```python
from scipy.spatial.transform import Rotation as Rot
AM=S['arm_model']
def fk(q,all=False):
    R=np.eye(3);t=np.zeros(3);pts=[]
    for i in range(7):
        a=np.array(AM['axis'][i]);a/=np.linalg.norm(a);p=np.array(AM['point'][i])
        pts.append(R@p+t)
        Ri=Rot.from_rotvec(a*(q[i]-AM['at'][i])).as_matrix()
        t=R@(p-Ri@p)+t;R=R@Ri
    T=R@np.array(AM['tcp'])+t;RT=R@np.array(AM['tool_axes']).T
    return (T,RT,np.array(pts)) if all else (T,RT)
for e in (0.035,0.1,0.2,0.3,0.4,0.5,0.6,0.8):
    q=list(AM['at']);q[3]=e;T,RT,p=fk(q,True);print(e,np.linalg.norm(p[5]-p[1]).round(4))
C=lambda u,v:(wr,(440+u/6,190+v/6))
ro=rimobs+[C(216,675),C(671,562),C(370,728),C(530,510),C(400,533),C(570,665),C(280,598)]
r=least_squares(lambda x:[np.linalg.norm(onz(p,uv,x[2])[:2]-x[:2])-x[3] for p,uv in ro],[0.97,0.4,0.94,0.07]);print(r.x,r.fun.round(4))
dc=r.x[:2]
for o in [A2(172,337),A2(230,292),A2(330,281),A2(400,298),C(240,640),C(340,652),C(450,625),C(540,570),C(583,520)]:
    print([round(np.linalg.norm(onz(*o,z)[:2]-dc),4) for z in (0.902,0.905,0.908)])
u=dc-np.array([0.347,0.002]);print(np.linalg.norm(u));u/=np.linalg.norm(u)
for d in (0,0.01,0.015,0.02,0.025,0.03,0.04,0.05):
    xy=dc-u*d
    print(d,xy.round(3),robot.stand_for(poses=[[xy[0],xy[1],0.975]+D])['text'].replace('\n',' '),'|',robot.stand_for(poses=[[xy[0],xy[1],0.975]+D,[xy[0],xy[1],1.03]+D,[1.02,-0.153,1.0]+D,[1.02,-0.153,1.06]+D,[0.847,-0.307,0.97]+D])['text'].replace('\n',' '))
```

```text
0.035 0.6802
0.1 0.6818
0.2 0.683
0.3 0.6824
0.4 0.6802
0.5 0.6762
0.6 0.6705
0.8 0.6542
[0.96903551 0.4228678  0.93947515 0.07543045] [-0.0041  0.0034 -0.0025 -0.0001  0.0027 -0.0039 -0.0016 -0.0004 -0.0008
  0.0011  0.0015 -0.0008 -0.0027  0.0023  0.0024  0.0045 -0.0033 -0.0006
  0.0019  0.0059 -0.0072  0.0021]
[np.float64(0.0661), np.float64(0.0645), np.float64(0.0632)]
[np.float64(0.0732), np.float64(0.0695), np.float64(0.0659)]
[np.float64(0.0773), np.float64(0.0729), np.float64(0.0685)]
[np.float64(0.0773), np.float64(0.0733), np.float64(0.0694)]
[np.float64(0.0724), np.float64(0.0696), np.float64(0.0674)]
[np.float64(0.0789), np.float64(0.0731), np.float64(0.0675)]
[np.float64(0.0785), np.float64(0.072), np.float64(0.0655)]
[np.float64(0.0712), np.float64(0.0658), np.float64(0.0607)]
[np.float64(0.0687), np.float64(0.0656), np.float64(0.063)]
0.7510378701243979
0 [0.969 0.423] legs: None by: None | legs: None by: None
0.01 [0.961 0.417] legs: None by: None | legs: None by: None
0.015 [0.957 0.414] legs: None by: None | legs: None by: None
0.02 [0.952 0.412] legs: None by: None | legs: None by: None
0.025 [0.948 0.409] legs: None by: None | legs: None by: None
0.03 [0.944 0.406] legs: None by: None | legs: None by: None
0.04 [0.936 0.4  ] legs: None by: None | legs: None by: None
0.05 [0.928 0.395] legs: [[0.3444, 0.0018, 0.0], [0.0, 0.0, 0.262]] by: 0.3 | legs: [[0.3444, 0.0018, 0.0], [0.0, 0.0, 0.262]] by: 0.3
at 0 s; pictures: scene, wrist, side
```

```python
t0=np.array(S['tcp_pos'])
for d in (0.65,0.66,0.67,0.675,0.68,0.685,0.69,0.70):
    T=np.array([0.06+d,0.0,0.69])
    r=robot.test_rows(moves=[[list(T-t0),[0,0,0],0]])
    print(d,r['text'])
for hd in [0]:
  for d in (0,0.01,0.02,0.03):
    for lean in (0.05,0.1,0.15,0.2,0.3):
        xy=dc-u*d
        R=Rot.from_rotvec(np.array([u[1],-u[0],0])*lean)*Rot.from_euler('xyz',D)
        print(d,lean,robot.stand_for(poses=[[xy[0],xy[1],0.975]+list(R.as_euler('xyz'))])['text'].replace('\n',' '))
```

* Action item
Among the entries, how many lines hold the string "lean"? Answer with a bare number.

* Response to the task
3